By this time in February, 2006 I had been in hospital three times, had had two ultrasound scans on different parts of my body, plus a CT scan. As I left the Radiography department after the latter I was informed that it would take two weeks to learn of the results. Twenty four hours later the phone rang. It was my GP, inviting me to see him that morning.

A day afterwards I underwent a biopsy under X-ray conditions. The pain I had woken up with on New Year's Day was on my side but the so-called 'abonormality' in my body could only be reached through my back. I was told it would take two weeks to find out my results, but that if I wanted to I could ring them on Friday afternoon in case they got them done before the weekend.

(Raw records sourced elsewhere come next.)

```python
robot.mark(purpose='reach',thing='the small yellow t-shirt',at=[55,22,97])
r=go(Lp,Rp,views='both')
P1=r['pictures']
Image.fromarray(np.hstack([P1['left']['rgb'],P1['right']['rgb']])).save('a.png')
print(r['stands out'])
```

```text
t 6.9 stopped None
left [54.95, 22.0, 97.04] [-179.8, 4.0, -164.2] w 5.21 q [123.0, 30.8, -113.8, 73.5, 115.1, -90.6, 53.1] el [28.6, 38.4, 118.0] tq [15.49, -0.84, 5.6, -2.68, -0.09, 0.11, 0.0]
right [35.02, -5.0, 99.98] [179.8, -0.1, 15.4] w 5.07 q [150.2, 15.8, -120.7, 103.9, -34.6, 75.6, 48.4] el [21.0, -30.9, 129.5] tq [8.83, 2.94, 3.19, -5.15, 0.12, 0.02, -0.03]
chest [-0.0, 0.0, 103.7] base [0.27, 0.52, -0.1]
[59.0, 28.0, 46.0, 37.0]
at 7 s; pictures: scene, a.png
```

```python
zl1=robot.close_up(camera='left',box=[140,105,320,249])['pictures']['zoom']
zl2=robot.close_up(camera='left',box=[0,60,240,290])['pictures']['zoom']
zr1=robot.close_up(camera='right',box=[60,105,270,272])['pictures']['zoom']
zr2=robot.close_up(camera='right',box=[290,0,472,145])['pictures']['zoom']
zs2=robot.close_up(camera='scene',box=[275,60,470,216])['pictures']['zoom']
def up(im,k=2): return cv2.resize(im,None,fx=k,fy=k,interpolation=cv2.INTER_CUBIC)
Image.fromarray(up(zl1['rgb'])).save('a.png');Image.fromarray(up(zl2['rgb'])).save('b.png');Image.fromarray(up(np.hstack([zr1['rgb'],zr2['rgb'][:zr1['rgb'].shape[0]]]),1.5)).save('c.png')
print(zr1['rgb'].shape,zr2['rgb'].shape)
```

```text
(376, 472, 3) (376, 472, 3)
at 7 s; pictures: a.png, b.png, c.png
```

'At what point did you know?' my friends asked me, when I told them the news of my formal diagnosis of non-Hodgkin's Lymphoma. The truth is I knew when I went to see my GP. That was the first time the possibility of Lymphoma was discussed. But it was not his use of the word (I only knew it meant 'bad') which frightened me, it was his eyes, a tiny flicker, not of doubt, but recognition.

Looking back at it now I think I knew even earlier in the process. It was another man's eyes, the radiographer who conducted my first ultrasound scan, which alerted me to the seriousness of my situation.

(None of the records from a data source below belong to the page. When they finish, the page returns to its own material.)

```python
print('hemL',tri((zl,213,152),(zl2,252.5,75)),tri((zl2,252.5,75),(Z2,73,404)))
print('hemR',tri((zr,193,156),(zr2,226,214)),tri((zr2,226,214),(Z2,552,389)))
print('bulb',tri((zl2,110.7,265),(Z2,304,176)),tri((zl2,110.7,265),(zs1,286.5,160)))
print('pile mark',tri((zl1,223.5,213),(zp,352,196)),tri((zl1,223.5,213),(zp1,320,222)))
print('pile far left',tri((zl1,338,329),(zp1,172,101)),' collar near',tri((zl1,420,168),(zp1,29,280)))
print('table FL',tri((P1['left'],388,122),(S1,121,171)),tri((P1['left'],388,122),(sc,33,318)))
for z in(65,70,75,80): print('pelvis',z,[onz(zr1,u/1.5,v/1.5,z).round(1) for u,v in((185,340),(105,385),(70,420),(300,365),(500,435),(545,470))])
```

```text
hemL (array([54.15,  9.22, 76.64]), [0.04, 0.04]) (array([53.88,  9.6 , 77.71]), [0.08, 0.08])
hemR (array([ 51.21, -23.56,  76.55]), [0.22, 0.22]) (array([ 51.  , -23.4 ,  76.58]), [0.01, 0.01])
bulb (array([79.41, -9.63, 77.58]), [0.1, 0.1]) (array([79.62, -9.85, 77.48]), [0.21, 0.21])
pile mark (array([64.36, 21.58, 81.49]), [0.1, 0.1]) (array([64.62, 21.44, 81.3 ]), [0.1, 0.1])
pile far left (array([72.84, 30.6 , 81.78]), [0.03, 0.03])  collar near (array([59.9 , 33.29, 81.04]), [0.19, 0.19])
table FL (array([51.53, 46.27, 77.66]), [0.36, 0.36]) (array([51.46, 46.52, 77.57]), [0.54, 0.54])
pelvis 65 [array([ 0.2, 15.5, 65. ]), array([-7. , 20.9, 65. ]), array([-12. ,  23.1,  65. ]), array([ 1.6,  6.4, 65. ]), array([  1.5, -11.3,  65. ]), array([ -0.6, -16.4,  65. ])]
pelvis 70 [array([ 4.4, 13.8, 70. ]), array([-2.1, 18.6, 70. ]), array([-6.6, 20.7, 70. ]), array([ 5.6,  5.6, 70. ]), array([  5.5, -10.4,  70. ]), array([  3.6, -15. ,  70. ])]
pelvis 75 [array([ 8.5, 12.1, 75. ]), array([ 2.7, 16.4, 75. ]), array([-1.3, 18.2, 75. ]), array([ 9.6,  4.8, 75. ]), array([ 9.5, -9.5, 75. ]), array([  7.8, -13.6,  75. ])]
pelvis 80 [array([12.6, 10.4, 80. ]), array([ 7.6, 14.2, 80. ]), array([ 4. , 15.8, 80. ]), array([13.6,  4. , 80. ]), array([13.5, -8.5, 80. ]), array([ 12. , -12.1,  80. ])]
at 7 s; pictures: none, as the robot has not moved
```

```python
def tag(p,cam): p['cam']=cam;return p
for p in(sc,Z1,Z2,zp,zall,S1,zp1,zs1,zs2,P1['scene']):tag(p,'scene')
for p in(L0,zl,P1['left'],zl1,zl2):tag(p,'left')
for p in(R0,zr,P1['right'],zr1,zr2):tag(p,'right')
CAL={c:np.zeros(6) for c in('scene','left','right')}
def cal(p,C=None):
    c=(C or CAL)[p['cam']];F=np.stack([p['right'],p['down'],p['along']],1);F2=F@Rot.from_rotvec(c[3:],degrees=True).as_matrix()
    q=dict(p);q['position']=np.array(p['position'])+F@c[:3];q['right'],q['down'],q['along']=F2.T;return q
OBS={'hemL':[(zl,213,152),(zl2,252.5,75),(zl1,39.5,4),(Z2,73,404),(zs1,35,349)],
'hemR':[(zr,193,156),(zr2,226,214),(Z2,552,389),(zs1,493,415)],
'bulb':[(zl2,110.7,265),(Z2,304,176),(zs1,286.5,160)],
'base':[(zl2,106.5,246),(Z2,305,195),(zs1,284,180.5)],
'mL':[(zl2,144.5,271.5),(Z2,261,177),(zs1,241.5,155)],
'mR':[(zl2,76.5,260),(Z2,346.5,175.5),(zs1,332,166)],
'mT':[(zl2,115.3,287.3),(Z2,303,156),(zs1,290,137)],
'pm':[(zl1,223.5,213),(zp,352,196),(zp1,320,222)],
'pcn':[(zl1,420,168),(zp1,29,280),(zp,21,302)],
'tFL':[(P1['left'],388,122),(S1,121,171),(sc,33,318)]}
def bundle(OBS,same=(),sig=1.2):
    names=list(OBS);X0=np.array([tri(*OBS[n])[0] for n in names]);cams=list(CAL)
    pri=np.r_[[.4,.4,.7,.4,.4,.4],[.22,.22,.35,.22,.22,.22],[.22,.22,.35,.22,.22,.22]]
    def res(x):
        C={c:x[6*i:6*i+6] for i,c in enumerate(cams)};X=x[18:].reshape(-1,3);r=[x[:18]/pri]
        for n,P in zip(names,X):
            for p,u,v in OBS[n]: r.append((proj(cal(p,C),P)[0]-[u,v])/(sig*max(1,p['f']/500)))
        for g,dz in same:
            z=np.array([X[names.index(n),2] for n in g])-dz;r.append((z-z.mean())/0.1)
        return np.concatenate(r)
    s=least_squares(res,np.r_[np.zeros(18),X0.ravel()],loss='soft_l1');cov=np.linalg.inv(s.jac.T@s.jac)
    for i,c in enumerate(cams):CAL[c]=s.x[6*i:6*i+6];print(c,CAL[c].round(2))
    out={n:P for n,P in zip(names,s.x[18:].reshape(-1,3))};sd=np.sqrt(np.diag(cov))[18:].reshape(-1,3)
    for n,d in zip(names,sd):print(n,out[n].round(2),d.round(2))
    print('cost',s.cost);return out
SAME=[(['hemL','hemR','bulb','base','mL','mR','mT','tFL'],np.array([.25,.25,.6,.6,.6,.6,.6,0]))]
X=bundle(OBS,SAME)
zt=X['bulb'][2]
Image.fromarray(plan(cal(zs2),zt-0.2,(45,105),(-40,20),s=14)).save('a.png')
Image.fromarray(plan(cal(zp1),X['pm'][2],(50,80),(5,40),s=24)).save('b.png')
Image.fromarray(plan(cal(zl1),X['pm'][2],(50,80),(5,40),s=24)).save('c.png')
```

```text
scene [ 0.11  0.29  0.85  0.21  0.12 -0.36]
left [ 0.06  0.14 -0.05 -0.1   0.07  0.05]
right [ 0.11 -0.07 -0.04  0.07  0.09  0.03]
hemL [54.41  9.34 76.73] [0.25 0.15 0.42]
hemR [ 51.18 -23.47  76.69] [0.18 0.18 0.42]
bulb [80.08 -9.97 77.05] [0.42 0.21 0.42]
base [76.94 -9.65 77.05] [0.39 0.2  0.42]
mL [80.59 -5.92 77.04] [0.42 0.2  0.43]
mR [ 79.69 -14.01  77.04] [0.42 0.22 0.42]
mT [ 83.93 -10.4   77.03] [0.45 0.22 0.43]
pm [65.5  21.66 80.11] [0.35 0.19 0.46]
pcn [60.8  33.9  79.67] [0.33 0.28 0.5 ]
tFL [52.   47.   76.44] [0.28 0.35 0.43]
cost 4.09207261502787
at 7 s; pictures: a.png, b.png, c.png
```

Long before he used the word 'abnormality' I saw them darting backwards and forwards with a kind of rapt wonderment in front of the screen (which I could not see) as his hand pushed the sensor around, not on my side, where I hurt, but on the lower right of my tummy, which felt fine.

Signed off temporarily from work so I could undergo these tests, I absolutely knew I would not be returning for a long time. Friends and colleagues, none of them doctors, reassured me with the mantra that it was 'probably nothing' and that the mass inside me was most likely a polyp, filled with liquid. 

The friends I looked forward speaking to the most were those who gave me advice in the forms of specific questions to ask or actions I could take, the best of which was to invest in a box-set of the American sitcom of my choice ASAP.

 

Tumour

 

You gave me time to notice –

apple blossom, hand movements,

the light taking leave of rooms.

I would like to claim

new attention to my children

but the truth is they grew up

whether I watched them or not.

Mostly I slept.

You began in midsummer.

It took till February to find you.

By then all I knew were symptoms:

insomnia, night sweats, a cough I could not shake off.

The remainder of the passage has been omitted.